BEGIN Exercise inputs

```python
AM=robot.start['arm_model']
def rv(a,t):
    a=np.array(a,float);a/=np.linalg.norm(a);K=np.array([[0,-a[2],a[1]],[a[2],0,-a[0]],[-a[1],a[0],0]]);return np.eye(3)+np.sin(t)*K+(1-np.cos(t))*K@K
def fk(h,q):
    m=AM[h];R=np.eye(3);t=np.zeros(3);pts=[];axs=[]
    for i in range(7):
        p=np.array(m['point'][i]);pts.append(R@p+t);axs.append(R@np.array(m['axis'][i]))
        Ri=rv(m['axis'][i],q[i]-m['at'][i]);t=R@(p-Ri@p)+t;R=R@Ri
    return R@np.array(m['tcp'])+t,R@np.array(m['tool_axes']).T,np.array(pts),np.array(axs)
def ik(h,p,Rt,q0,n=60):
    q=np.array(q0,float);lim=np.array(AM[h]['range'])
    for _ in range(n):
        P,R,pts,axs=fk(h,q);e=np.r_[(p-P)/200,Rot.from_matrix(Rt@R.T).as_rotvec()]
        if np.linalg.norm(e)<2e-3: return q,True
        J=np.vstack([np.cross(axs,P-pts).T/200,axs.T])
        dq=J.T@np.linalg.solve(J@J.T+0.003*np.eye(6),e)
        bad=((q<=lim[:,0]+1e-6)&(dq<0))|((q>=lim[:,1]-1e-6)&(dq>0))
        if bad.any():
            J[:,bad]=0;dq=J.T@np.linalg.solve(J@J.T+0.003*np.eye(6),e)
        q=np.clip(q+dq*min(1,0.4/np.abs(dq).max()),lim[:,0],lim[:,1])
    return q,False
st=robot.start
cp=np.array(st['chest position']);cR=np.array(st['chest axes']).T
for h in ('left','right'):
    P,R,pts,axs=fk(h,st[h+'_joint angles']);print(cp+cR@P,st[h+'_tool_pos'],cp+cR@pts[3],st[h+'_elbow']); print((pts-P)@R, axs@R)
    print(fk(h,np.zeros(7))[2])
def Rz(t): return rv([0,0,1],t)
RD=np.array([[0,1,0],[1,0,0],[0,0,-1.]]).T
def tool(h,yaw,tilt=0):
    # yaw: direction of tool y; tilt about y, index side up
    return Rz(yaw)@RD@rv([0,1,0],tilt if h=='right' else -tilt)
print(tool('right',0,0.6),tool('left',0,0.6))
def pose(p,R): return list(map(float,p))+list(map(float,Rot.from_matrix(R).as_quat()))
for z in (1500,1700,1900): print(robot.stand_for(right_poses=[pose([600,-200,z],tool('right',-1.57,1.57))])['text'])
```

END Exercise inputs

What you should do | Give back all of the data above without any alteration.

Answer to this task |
```python
AM=robot.start['arm_model']
def rv(a,t):
    a=np.array(a,float);a/=np.linalg.norm(a);K=np.array([[0,-a[2],a[1]],[a[2],0,-a[0]],[-a[1],a[0],0]]);return np.eye(3)+np.sin(t)*K+(1-np.cos(t))*K@K
def fk(h,q):
    m=AM[h];R=np.eye(3);t=np.zeros(3);pts=[];axs=[]
    for i in range(7):
        p=np.array(m['point'][i]);pts.append(R@p+t);axs.append(R@np.array(m['axis'][i]))
        Ri=rv(m['axis'][i],q[i]-m['at'][i]);t=R@(p-Ri@p)+t;R=R@Ri
    return R@np.array(m['tcp'])+t,R@np.array(m['tool_axes']).T,np.array(pts),np.array(axs)
def ik(h,p,Rt,q0,n=60):
    q=np.array(q0,float);lim=np.array(AM[h]['range'])
    for _ in range(n):
        P,R,pts,axs=fk(h,q);e=np.r_[(p-P)/200,Rot.from_matrix(Rt@R.T).as_rotvec()]
        if np.linalg.norm(e)<2e-3: return q,True
        J=np.vstack([np.cross(axs,P-pts).T/200,axs.T])
        dq=J.T@np.linalg.solve(J@J.T+0.003*np.eye(6),e)
        bad=((q<=lim[:,0]+1e-6)&(dq<0))|((q>=lim[:,1]-1e-6)&(dq>0))
        if bad.any():
            J[:,bad]=0;dq=J.T@np.linalg.solve(J@J.T+0.003*np.eye(6),e)
        q=np.clip(q+dq*min(1,0.4/np.abs(dq).max()),lim[:,0],lim[:,1])
    return q,False
st=robot.start
cp=np.array(st['chest position']);cR=np.array(st['chest axes']).T
for h in ('left','right'):
    P,R,pts,axs=fk(h,st[h+'_joint angles']);print(cp+cR@P,st[h+'_tool_pos'],cp+cR@pts[3],st[h+'_elbow']); print((pts-P)@R, axs@R)
    print(fk(h,np.zeros(7))[2])
def Rz(t): return rv([0,0,1],t)
RD=np.array([[0,1,0],[1,0,0],[0,0,-1.]]).T
def tool(h,yaw,tilt=0):
    # yaw: direction of tool y; tilt about y, index side up
    return Rz(yaw)@RD@rv([0,1,0],tilt if h=='right' else -tilt)
print(tool('right',0,0.6),tool('left',0,0.6))
def pose(p,R): return list(map(float,p))+list(map(float,Rot.from_matrix(R).as_quat()))
for z in (1500,1700,1900): print(robot.stand_for(right_poses=[pose([600,-200,z],tool('right',-1.57,1.57))])['text'])
```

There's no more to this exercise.